The subject was the proposed legal notice on the control of volatile organic compound emissions, namely the storage and distribution of petrol from terminal to service stations. The proposals were earmarked for the Office of the Prime Minister but were in George Farrugia’s hands before they got there.

Farrugia offered his first petrol pump services through Powerplan, the John’s Group subsidiary that he ran as part of his brothers’ group of companies.

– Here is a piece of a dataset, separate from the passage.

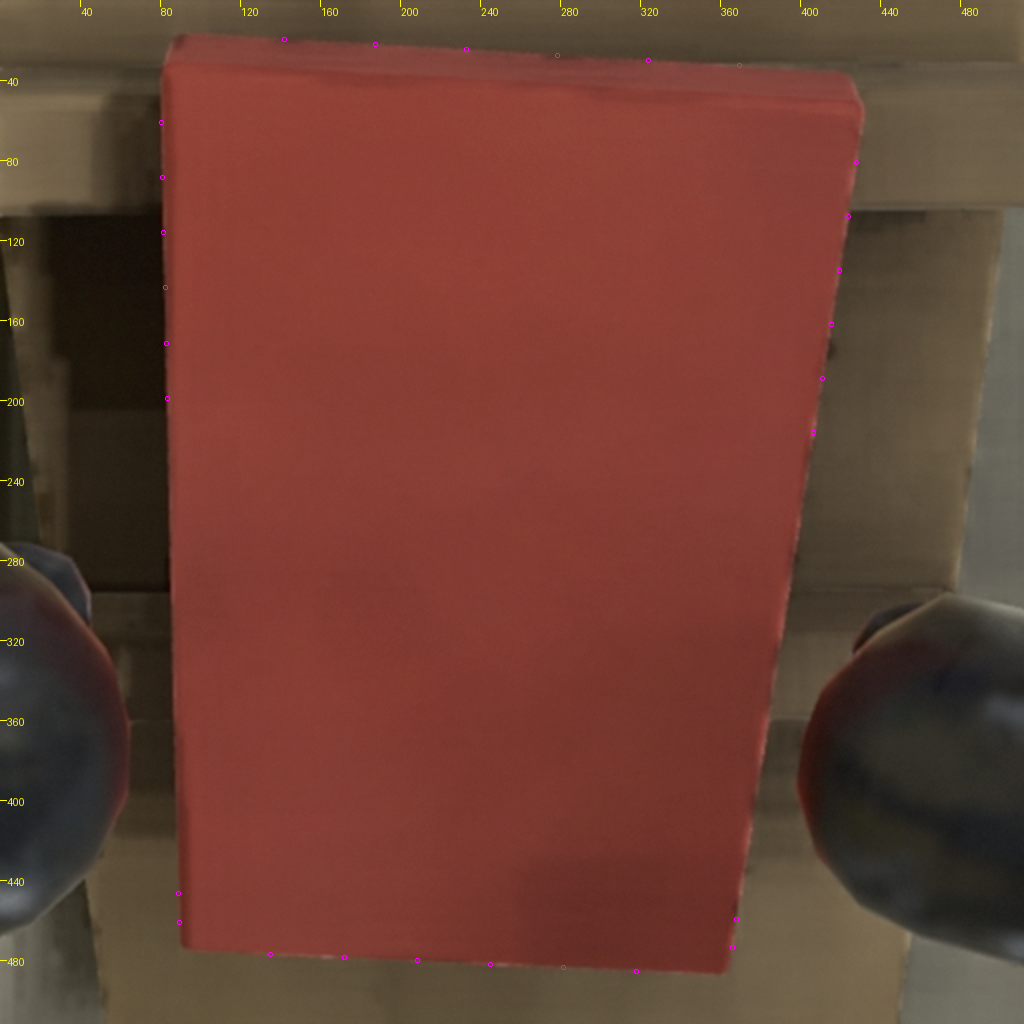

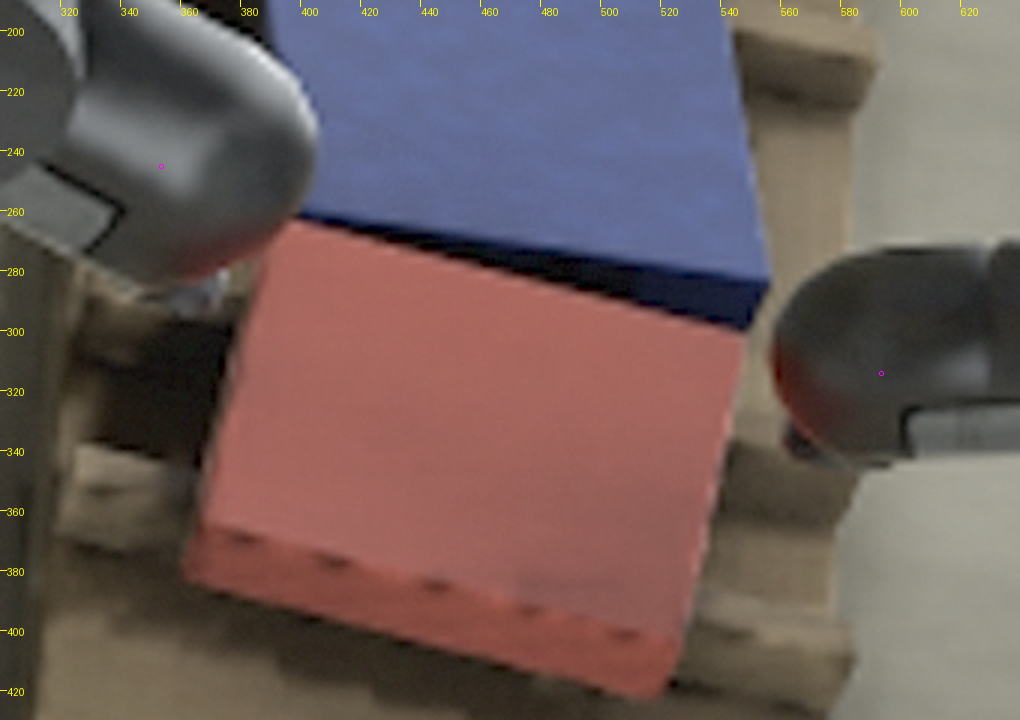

In time however, his brothers accused Farrugia of siphoning profits from Powerplan’s oil procurement, accusing him of defrauding them to the tune of €6 million. He later settled out of court for €1 million, and in the process, could not stop a damning cache of emails of his secret dealings with Trafigura and Tosta being presented in a court of law as evidence.

He set up his own company, Centre Point Resources Limited, to carry out business constructing petrol pump stations for entrepreneurs.

One of his legal advisers on the fuel stations business happened to be former judge Godwin Muscat Azzopardi, an individual who in the past faced probes in relation to fraud due to his association and business partnership with disbarred lawyer and convicted fraudster Patrick Spiteri.

But the intelligence passed on to George Farrugia by Godwin Sant included first drafts of sensitive legislation related to petrol pump development. Godwin Sant sent out the attachments from his Gmail account, prefaced with the wording: “…as agreed please see the attached for your better understanding of the subject.”

Farrugia lost no time at all in using the information to his benefit, so that he could run his fuel pump procurement business more effectively thanks to the inside information.

Godwin Sant’s usefulness had no bounds. He would supplement George Farrugia’s craving for sealing contracts and business deals by proposing a line of action: specifically, advising whom to contact and how to get in touch with the people who mattered.

Minutes of the meetings he gave to Farrugia gave out useful and crucial information on how the fuel dispensers would have to be upgraded, and on the incorporation of recovery of gases, upgrade of pipework and removal and re-instatement of forecourt areas.

This information was important for George Farrugia to be able to clinch the contracts to build the petrol pump stations.

The fuel stations which Farrugia developed included the JM Micallef petrol station off Mdina, the one on Attard Road leading to Rabat, the Tal-Barrani petrol station, and the Gaffarena petrol station in Qormi, which was only sanctioned to start operations recently.

Police investigations into the oil scandal are ongoing, more recently since MaltaToday revealed the relationship between George Farrugia and Godwin Sant.

In an interview to the Malta Independent, Farrugia claimed that his commitment to tell the truth was not relevant when it came to other cases of alleged impropriety and possible trading of influence of civil servants.

Police are at pains at establishing a money trail between Farrugia and his government informants: it is standard that bribes are affected in cash payments, not by traceable methods like bank cheque.

Sant, Farrugia and Enemalta senior officer Emmanuel Mizzi remain on police bail since the publication of emails in MaltaToday on the relationship between insiders and the oil trader.